"Real is good. Interesting is better."

~ Stanley Kubrick ~

Wednesday, February 10, 2010

Only Have Ayes for Kathryn

In 1997, James Cameron released into theaters what would become the most successful movie of all time. Following the triumph of Titanic, Cameron spent the next seven years developing and perfecting the most advanced, state-of-the-art digital 3D and performance capture technology ever utilized in the production of motion pictures.

In 2005, members of Cameron’s marketing team announced that he was currently working on a movie, at the time, being called Project 880, with an estimated budget somewhere in the vicinity of $300 million.
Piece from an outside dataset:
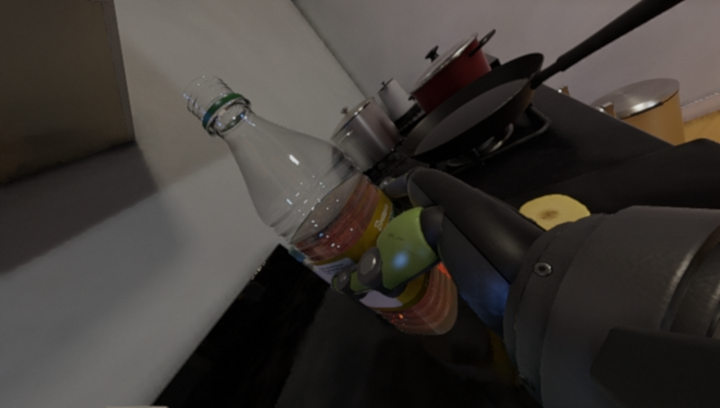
Between that announcement and December 18, 2009, James Cameron created Avatar, which has gone on, over the past two months, to eclipse Titanic and become the most successful movie of all time (not taking into consideration inflation or ticket price adjustment).

On June 26, 2009, a considerably smaller film with an estimated budget of $11 million experienced a limited release across the United States, before finishing a relatively minor run on November 15, 2009 with a respectable-enough box office take of $12,647,089 (USA only). During the two months in which Avatar has been earning its $595,752,416 (USA only), The Hurt Locker has won the Producers Guild of America Award for best picture of the year, the top Directors Guild of America Award for its director, Kathryn Bigelow, as well as nine Academy Award nominations, including ones for best picture and best director (only the fourth woman ever nominated in this category).

The Hurt Locker follows three members of a US Army Explosive Ordnance Disposal (EOD) team throughout Iraq on various missions to find and disarm bombs. Each new call to the site of a newly discovered explosive device is set-up and filmed as its own mini suspense thriller, directed and acted in such a way as to take full advantage of every possible moment of tension.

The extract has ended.